Adventure Dirgantara Healing Historia Lifestyle Nasional Olahraga Peristiwa Regional Sosial Budaya Trending

Detik-detik Kematian aang Legenda Persebaya Surabaya Bejo Sugiantoro, Masih Sempat Latihan di Lapangan

Oktaviani Sindy • Rabu, 26 Februari 2025 | 23:06 WIB
Legenda sepakbola Indonesia, Bejo Sugiantoro, tutup usai kolaps di lapangan, meninggalkan jejak karier gemilang dan duka mendalam bagi dunia sepakbola.
Legenda sepakbola Indonesia, Bejo Sugiantoro, tutup usai kolaps di lapangan, meninggalkan jejak karier gemilang dan duka mendalam bagi dunia sepakbola.

Jawa Pos Radar Lawu - Legenda sepakbola Indonesia, Bejo Sugiantoro, meninggal dunia pada Selasa (25/2/2025) setelah kolaps saat bermain sepakbola bersama rekan-rekannya di lapangan SIER, Surabaya.

Mantan pemain andalan Persebaya Surabaya ini sempat mendapatkan pertolongan di lapangan, namun akhirnya menghembuskan napas terakhir di rumah sakit.

Detik-detik Kejadian Tragis

Nugroho Mardiyanto, rekan Bejo sekaligus mantan pemain Persebaya, mengungkapkan kronologi kejadian yang mengakhiri perjalanan hidup bek tangguh tersebut.

Dimana, kejadian bermula saat tim Rosita FC, yang diisi oleh Bejo dan beberapa mantan pesepakbola profesional, menggelar pertandingan internal sebagai persiapan terakhir sebelum bulan puasa.

“Ceritanya itu Rosita FC menggelar latihan terakhir sebelum bulan puasa.

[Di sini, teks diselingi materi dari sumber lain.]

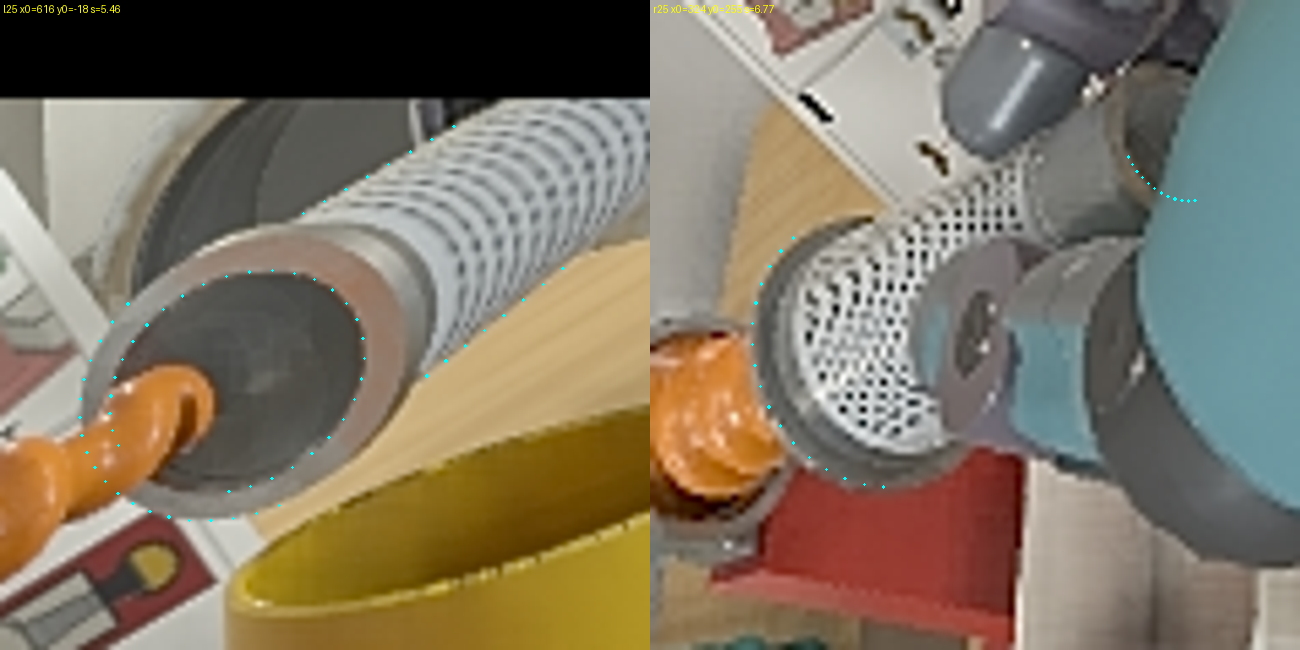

Ini pertandingan tim Rosita melawan Rosita sendiri. Ada Coach Bejo Sugiantoro, Anang Ma'ruf,” ujar Nugroho saat dihubungi awak media.

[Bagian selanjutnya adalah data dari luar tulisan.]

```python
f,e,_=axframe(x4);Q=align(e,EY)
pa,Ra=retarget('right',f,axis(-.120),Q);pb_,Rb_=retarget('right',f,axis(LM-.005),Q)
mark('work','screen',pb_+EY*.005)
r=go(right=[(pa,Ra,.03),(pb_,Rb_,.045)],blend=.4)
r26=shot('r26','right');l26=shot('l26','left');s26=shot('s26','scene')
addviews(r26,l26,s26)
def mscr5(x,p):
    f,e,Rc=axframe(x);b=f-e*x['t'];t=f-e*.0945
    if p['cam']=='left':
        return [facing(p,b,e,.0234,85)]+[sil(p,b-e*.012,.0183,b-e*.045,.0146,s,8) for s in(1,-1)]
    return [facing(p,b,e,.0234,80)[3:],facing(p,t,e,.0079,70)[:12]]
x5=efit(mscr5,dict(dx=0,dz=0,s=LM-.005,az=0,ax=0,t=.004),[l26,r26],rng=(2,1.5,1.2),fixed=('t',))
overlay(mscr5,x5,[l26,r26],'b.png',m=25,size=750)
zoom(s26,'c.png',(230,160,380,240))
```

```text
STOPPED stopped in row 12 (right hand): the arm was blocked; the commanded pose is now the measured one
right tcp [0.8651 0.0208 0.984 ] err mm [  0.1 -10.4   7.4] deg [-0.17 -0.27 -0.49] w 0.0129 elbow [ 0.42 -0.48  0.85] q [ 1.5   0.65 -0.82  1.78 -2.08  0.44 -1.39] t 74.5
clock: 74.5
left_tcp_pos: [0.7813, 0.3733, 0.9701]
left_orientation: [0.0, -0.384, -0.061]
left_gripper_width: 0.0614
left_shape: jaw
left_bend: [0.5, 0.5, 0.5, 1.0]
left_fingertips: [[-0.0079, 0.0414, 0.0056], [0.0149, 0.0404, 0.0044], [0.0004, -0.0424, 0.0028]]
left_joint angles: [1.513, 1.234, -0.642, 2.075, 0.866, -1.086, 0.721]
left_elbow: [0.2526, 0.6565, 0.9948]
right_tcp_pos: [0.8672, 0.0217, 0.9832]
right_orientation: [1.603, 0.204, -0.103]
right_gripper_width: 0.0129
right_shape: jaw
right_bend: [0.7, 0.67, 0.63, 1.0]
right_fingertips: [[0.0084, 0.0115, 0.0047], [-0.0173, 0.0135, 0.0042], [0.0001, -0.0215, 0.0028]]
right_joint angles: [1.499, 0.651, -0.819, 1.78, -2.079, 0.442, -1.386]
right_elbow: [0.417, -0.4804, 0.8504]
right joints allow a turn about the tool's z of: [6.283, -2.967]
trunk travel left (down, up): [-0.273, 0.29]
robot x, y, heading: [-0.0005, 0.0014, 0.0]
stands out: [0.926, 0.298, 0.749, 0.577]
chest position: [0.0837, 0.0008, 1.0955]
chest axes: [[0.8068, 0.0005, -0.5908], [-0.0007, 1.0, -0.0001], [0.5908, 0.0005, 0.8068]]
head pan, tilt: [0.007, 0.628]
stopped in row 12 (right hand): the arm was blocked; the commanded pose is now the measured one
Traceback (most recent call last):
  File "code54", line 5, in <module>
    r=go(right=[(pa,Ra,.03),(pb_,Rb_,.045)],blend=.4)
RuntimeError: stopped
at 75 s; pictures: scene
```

Pada babak pertama, Bejo bermain penuh seperti biasa. Namun, di awal babak kedua, ia tiba-tiba ambruk di lapangan.

“Babak pertama ya main seperti biasa, sampai akhir. Namun mulai babak kedua, belum satu menit, beliau kemudian jatuh sendiri di lapangan dan kemudian dibantu sama teman-teman,” lanjut Nugroho.

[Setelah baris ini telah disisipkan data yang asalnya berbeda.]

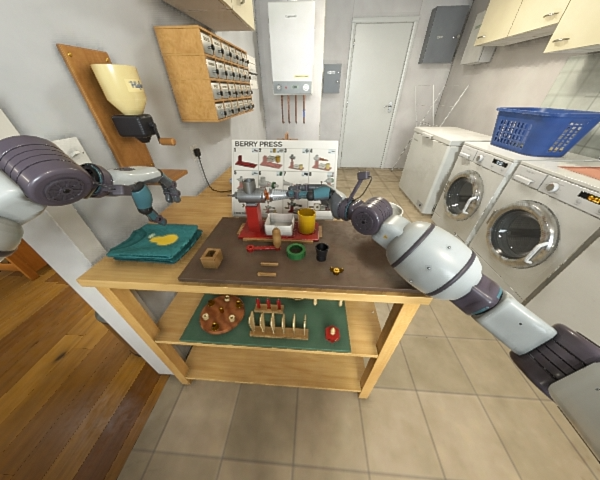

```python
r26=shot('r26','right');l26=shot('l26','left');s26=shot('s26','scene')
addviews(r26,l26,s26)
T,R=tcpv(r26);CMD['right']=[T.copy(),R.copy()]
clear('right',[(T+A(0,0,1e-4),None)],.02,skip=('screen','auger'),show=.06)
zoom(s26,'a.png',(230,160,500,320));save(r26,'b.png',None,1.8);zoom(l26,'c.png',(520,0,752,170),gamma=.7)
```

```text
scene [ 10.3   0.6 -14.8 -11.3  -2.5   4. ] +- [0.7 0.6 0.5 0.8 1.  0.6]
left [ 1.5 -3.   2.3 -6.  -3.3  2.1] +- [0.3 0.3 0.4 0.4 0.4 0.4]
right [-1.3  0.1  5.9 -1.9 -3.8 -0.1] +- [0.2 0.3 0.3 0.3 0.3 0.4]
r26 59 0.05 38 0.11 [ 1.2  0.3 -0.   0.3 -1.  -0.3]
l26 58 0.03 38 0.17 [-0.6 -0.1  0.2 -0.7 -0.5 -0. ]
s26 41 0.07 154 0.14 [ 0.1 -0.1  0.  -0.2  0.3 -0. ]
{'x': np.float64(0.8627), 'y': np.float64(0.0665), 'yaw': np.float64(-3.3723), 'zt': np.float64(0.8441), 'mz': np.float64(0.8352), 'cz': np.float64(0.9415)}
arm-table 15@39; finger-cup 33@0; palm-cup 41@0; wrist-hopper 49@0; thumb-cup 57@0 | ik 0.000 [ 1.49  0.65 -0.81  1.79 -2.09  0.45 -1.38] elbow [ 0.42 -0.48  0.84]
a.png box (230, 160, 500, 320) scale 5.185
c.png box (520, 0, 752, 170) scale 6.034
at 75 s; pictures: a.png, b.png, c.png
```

Mengetahui hal tersebut, rekan-rekan langsung memberikan pertolongan darurat kepada Bejo. Mereka memberikan oksigen, memukul-mukul tangannya, dan menarik lidahnya untuk memastikan jalan napas tetap terbuka.

Sempat sadar dan dibawa ke ambulans, Bejo akhirnya mengembuskan napas terakhir saat dirawat di rumah sakit.

“Orang-orang pada ngumpul semua. Beliau juga dikasih oksigen cukup lama.

Baca Juga: Pantai Dhadapan: Daya Tarik, Fasilitas, Harga Tiket Masuk, Jam Operasioanal, dan Rute

Tangannya sempat dipukul-pukul. Lidahnya juga sempat ditarik. Kemudian beliau sempat sadar, dan dibawa masuk ke mobil ambulans,” tutur Nugroho.

Namun, kondisi Bejo sudah sangat memburuk, dimana sang legenda tampak pucat meskipun sempat menunjukkan tanda-tanda membaik setelah diberi oksigen.

Kepergian Bejo Sugiantoro meninggalkan duka mendalam bagi dunia sepakbola Indonesia.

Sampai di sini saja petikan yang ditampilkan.